The incredible true story of three Jewish women who survived the Holocaust.
Priska, Rachel, and Anka were married Jewish women in their early 20s when the Nazis took control of Europe. Like millions of other Jews, they were forced to give up their normal lives, all of their belongings, and their homes. Shuttled into ghettos and then off to one of the most notorious camps, Auschwitz II-Birkenau, they suffered through the Nazis’ increasing atrocities. But these three women all held a secret: they were pregnant. They were moved from Auschwitz and ended up in Mauthausen, another notorious death camp. With facing the most horrible conditions imaginable, all three gave birth right before the Allies accepted Germany’s surrender.

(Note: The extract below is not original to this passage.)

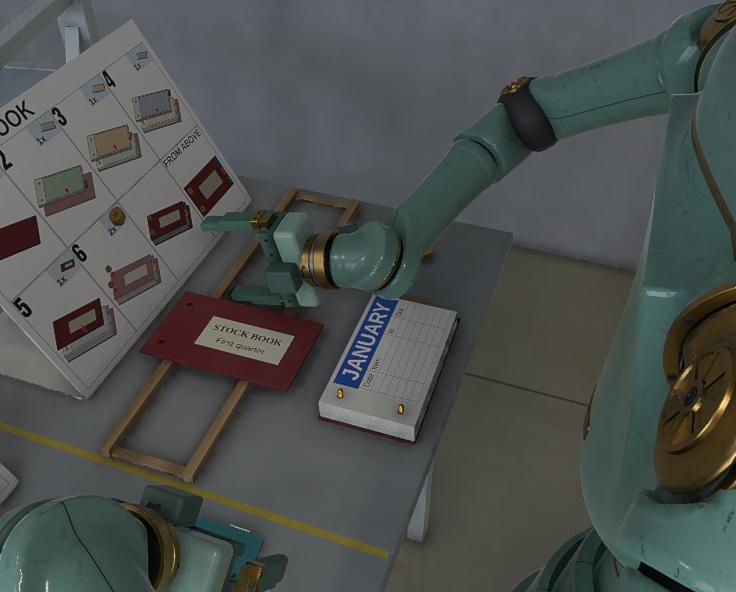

In this meticulously detailed account, Holden (Haatchi & Little B: The Inspiring True Story of One Boy and His Dog, 2014, etc.) compiles an enormous amount of information from interviews, letters, historical records, and personal visits to the sites where this story unfolded. The graphic history places readers in the moment and provides a sense of the enduring power of love that Priska, Rachel, and Anka had for their unborn children and for the husbands they so desperately hoped to see after the war. Even though it occurred more than 70 years ago, the story’s truth is so chillingly portrayed that it seems as if it could have happened recently. These three women and their infants survived in the face of death, and, Holden writes, “their babies went on to have babies of their own and create a second and then a third generation, all of whom continue to live their lives in defiance of Hitler’s plan to erase them from history and from memory.”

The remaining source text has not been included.